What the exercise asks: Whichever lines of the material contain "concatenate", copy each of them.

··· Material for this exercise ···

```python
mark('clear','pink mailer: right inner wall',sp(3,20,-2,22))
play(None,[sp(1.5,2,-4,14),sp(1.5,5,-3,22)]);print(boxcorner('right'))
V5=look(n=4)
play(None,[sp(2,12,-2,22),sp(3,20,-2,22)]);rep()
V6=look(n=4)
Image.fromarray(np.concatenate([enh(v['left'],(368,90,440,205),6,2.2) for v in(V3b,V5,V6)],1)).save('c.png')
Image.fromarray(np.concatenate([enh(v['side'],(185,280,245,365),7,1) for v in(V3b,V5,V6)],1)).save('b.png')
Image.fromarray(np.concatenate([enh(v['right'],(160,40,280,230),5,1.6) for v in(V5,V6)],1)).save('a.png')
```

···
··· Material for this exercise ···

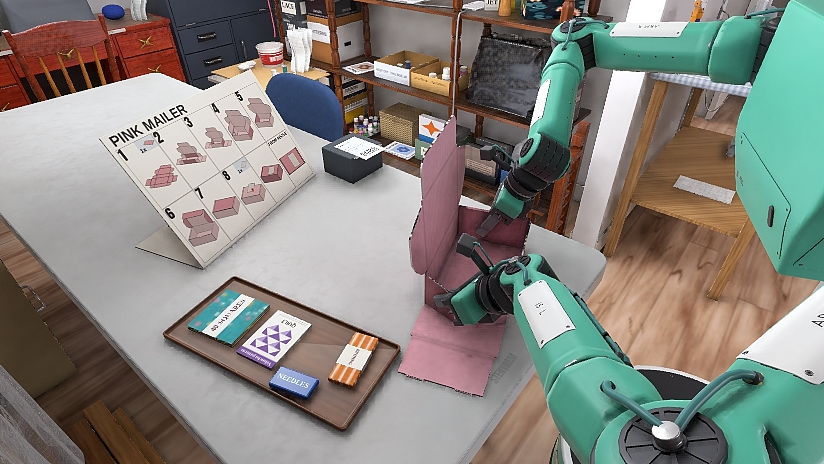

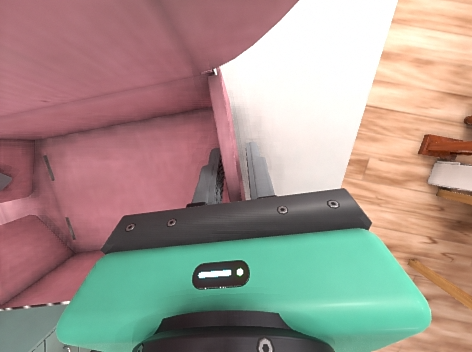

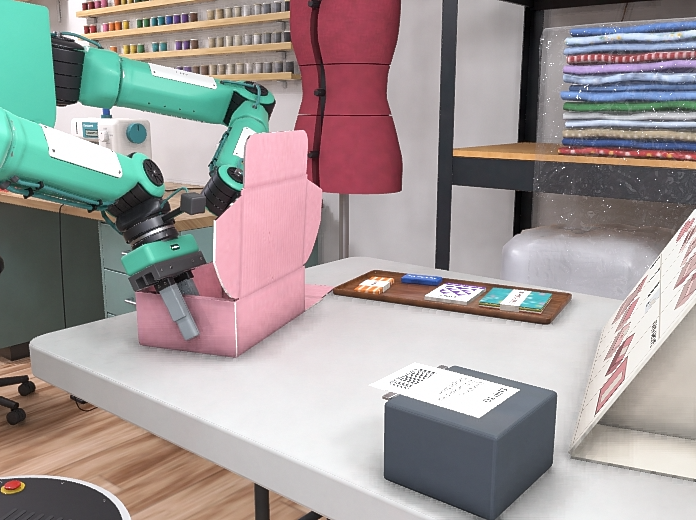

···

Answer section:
Image.fromarray(np.concatenate([enh(v['left'],(368,90,440,205),6,2.2) for v in(V3b,V5,V6)],1)).save('c.png')
Image.fromarray(np.concatenate([enh(v['side'],(185,280,245,365),7,1) for v in(V3b,V5,V6)],1)).save('b.png')
Image.fromarray(np.concatenate([enh(v['right'],(160,40,280,230),5,1.6) for v in(V5,V6)],1)).save('a.png')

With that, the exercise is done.